Turning that concept into something real has required an unusually tight convergence of disciplines. Freeman brings expertise in engineering and chemistry; Hagood contributes clinical insight and deep biological understanding. Around them is a broader interdisciplinary team of chemists, engineers, animal experimentalists, project managers, and business development experts. That convergence allows ideas to move more quickly from theory to testing.

Early commercial-stage support from the University of North Carolina at Chapel Hill also played a critical role in moving the work forward. Through UNC-Chapel Hill’s Office of Technology Commercialization and KickStart Venture Services—both part of the university’s Innovate Carolina initiative for innovation, entrepreneurship, and economic development—the team received guidance and resources to help translate early scientific discoveries toward real-world application.

One of the biggest challenges has been the lack of reliable animal models for lung fibrosis. To overcome this, the team developed methods using slices of human cadaver lungs, both healthy and fibrotic. Using advanced microscopy and image analysis, they test how their peptides affect real human tissue.

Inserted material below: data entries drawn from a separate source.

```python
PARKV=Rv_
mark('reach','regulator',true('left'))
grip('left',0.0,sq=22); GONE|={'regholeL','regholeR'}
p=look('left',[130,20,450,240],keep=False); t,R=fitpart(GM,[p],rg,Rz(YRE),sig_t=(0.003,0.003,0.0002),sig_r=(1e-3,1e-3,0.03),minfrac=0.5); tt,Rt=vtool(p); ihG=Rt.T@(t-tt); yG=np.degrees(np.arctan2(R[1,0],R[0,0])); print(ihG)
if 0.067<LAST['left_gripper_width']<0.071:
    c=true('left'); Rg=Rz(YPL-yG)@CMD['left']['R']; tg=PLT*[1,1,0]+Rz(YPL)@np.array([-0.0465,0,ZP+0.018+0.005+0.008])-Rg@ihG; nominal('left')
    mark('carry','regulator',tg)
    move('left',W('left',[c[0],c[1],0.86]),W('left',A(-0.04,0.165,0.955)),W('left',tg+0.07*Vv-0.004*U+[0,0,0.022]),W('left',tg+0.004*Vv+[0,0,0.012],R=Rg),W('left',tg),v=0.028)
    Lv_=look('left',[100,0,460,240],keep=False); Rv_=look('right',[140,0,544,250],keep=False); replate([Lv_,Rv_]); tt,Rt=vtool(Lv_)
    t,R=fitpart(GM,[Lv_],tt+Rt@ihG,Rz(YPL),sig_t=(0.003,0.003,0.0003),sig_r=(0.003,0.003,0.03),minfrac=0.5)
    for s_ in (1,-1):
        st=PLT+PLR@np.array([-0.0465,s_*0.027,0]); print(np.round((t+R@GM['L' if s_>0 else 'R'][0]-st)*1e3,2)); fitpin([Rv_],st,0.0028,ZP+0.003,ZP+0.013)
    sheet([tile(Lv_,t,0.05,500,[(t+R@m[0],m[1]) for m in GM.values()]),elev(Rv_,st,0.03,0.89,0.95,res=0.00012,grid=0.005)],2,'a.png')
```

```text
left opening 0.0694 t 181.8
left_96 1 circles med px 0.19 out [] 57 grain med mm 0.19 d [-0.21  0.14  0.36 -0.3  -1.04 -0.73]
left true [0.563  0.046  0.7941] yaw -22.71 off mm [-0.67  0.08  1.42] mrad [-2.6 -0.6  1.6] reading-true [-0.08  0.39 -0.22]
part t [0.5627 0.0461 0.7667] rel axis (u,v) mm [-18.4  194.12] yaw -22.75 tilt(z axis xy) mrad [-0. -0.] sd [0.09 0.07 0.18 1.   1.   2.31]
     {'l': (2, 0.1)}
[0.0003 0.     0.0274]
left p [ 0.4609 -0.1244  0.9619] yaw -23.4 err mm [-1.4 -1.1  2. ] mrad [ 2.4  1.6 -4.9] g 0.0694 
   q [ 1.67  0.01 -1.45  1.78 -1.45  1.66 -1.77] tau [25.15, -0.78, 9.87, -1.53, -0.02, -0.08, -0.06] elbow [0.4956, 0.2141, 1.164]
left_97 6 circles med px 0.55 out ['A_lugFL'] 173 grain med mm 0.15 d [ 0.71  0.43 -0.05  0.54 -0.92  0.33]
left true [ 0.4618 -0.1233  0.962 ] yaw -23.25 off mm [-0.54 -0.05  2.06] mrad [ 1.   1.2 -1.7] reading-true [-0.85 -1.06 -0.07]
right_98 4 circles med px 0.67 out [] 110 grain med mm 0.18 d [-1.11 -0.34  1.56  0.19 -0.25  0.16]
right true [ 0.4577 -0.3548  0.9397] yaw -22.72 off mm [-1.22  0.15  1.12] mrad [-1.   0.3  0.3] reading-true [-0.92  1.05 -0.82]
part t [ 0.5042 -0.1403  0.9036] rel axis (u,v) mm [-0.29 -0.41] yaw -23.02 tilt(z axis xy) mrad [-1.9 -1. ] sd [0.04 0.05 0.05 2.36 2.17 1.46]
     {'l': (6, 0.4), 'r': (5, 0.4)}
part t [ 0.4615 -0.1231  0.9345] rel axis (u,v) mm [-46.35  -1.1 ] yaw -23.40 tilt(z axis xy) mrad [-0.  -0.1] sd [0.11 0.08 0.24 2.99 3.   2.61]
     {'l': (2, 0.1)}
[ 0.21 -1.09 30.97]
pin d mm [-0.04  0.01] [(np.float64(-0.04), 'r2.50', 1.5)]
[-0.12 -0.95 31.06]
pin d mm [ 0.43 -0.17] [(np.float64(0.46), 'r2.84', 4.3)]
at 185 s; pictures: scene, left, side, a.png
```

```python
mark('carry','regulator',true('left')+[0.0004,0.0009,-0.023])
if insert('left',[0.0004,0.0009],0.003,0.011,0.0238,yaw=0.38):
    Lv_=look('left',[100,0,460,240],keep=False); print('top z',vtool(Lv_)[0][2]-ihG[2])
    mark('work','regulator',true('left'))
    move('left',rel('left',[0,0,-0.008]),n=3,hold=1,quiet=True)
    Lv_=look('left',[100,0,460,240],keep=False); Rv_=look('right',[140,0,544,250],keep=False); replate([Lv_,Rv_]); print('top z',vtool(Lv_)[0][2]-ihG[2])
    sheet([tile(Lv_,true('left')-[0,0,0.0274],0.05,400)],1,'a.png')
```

For Freeman, seeing that restoration was a defining moment. “The first time we looked at lung tissues under the microscope that were previously highly fibrotic, and after treatment the fibrosis cleared, was a moment I will never forget,” she said.

For families living with fibrosis, those advances carry enormous emotional weight. Goldstein has experienced the disease not only as a physician, but personally. His father died from idiopathic pulmonary fibrosis in the 1990s after a prolonged decline. Years later, Goldstein recognized early symptoms in his brother-in-law, leading to a diagnosis and, ultimately, a life-saving double lung transplant at the start of the COVID-19 pandemic. Those experiences continue to shape how he evaluates emerging therapies—through the lens of what they could mean for real families over time.

North Carolina has shaped both the urgency and the possibility of this work. The state has one of the highest incidence and mortality rates for pulmonary fibrosis in the nation, with related healthcare costs exceeding $2 billion annually. Risk factors such as COPD and burn pit exposure are prevalent, and North Carolina is home to one of the largest populations of veterans exposed to airborne hazards. At the same time, the state offers a dense ecosystem of research institutions, healthcare infrastructure, and pharmaceutical expertise.

Support from NCInnovation has been pivotal in bridging the gap between discovery and application. While traditional research grants often stop short of what is needed to move a technology toward the clinic, NCInnovation’s support has enabled critical screening and validation steps—advancing the team’s antifibrotic peptides to a higher level of readiness for clinical trials.

Looking ahead, success would mean more than a breakthrough drug. It would mean families no longer bracing for loss, physicians able to offer honest hope, and a healthcare system less defined by crisis and suffering. For Freeman and Hagood, that vision– and the patients behind it– remains the driving force.

“Science is often incremental,” Freeman reflected. “But when you’re working on a translational project like this, with the thought that something you’re doing could help someone live longer, breathe better, or play with their grandchild—we truly can’t think of anything more rewarding.”